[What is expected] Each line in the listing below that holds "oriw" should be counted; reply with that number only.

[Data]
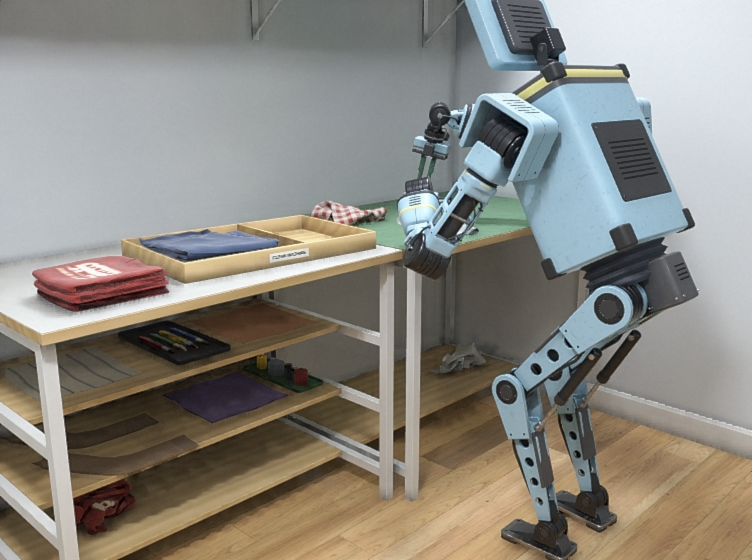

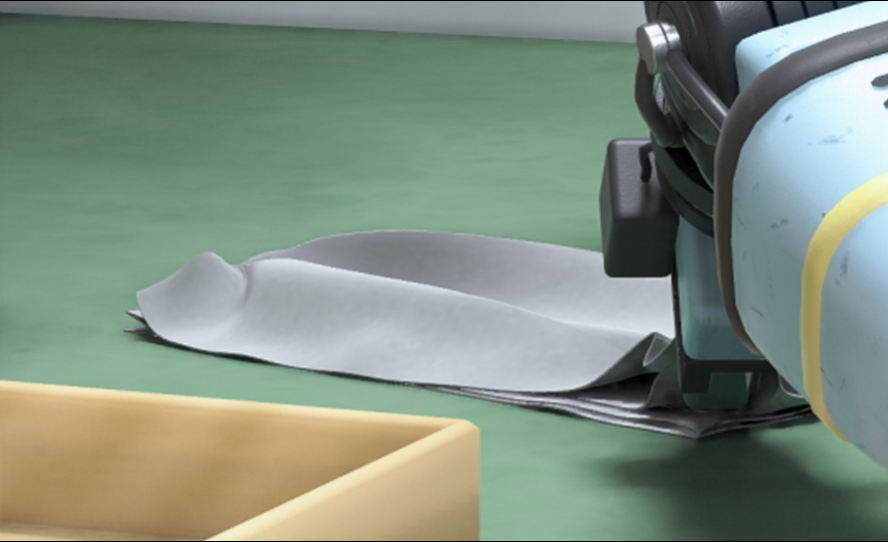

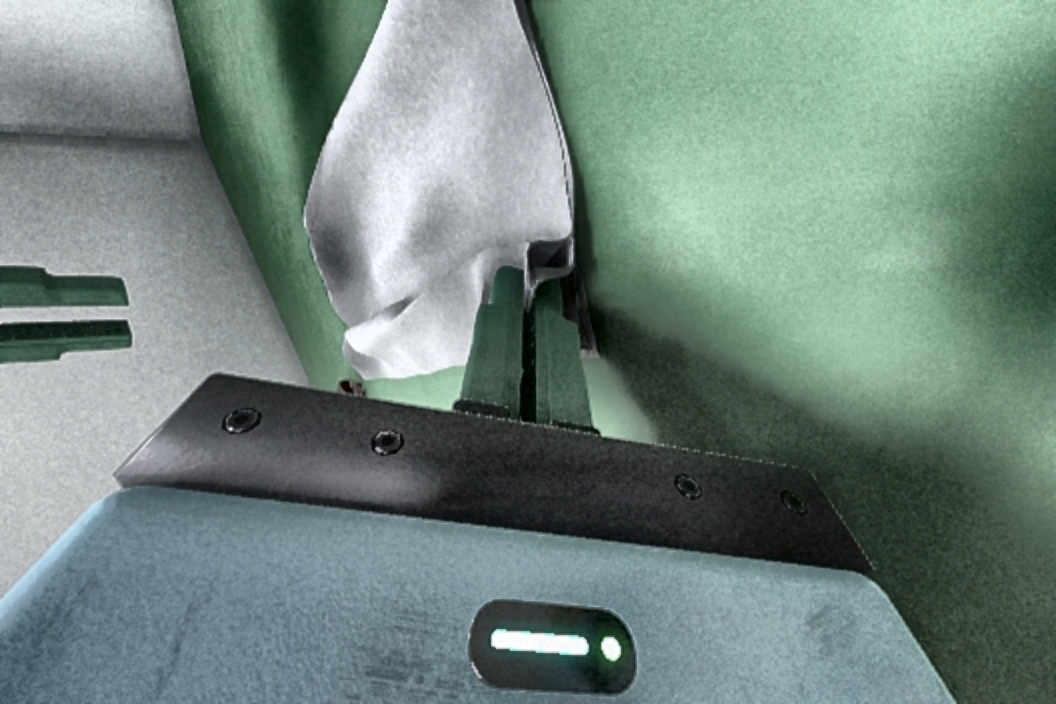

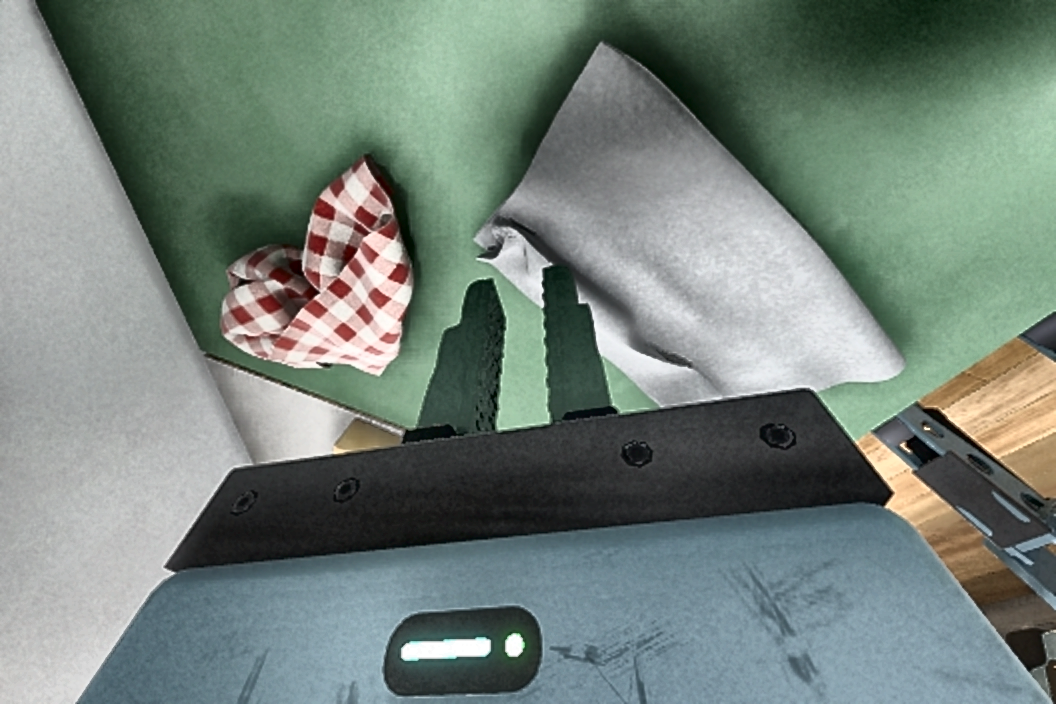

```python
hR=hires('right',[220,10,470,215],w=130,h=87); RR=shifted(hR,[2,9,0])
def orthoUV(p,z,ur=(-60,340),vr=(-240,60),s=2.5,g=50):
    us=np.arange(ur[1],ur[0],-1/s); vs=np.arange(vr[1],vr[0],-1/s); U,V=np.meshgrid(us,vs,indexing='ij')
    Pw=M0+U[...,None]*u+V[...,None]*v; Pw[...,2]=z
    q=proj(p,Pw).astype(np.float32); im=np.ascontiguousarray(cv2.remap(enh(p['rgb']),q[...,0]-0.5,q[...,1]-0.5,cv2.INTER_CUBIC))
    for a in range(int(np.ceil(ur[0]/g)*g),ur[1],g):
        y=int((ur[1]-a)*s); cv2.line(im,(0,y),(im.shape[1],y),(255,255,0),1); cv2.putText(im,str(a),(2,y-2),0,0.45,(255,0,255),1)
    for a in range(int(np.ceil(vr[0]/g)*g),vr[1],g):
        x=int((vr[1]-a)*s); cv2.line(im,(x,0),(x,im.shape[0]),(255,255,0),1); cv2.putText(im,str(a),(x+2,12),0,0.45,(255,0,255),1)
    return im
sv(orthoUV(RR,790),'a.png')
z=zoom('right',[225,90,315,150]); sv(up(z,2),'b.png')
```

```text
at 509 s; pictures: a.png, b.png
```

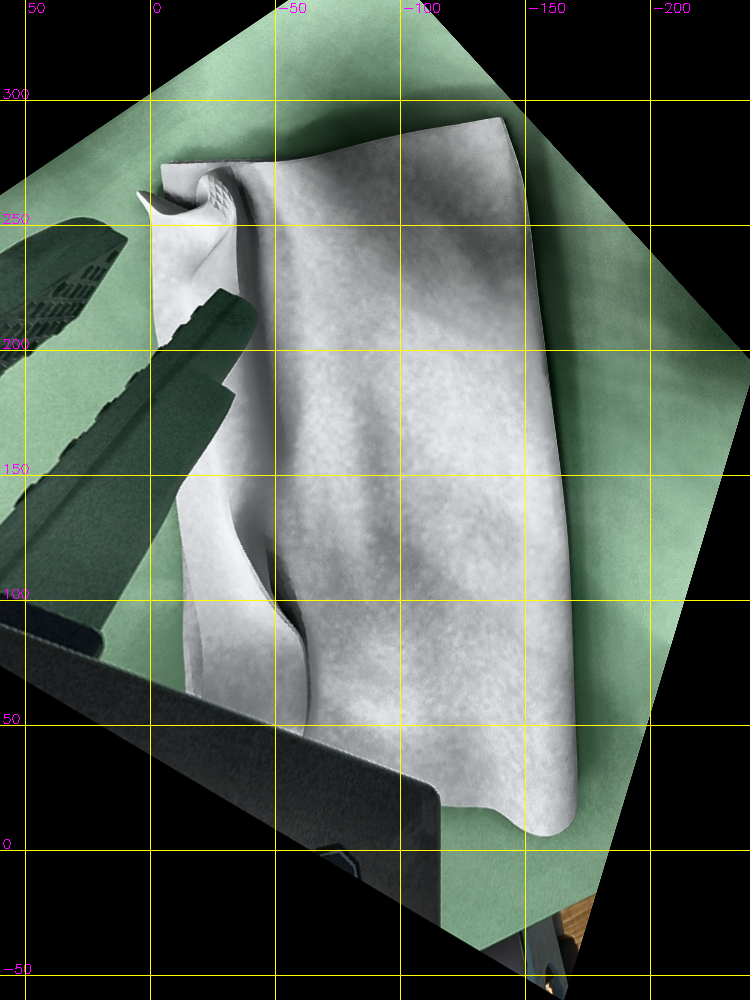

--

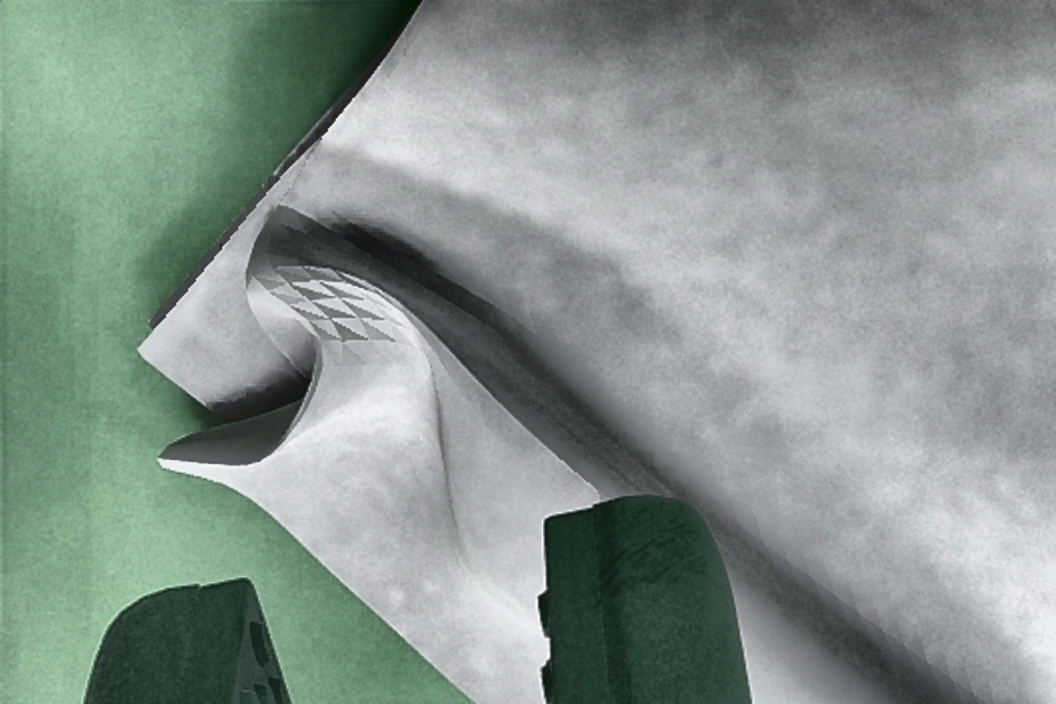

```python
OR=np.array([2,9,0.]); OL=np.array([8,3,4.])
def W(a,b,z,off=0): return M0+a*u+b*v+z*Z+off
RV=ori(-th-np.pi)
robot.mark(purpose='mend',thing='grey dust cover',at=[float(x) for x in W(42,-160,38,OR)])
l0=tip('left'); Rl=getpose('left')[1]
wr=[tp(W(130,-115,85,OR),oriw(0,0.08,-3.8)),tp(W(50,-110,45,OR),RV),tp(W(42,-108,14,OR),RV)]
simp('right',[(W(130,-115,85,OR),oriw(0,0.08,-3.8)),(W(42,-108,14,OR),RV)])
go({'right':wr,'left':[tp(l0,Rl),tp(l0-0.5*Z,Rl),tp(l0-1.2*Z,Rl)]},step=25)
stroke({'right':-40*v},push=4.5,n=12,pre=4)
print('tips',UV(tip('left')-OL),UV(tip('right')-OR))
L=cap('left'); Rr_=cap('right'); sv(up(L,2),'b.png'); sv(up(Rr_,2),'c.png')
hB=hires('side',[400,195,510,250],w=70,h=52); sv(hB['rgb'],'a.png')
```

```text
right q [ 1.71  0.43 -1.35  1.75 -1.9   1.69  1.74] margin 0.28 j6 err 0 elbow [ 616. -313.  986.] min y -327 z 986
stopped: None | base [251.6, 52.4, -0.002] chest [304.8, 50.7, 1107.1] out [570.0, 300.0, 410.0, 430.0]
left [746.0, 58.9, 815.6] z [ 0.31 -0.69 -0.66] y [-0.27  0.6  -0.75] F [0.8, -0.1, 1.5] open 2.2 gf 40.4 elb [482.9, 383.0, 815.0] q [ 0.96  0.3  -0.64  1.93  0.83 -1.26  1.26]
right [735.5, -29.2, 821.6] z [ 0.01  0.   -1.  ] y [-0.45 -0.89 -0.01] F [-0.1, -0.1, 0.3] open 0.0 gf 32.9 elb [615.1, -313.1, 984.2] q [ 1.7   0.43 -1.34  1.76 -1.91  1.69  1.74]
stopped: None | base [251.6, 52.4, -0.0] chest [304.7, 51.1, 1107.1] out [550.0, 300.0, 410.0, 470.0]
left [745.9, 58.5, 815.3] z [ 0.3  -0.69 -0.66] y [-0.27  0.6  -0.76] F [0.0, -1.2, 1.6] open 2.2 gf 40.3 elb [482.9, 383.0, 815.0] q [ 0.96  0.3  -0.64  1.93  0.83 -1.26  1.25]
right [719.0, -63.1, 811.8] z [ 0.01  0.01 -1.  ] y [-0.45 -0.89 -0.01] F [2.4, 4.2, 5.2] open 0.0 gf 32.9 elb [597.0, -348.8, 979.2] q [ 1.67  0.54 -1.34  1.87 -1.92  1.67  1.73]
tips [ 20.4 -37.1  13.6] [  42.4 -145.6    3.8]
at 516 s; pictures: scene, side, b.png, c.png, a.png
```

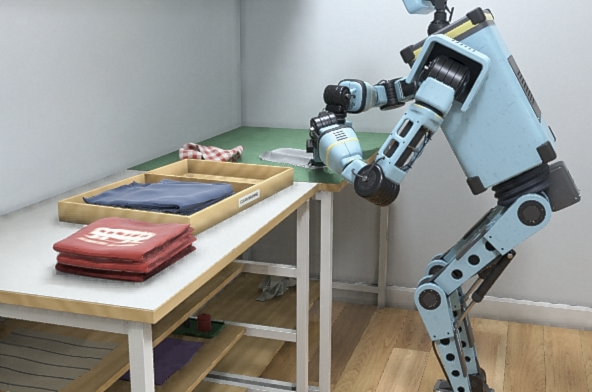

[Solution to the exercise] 2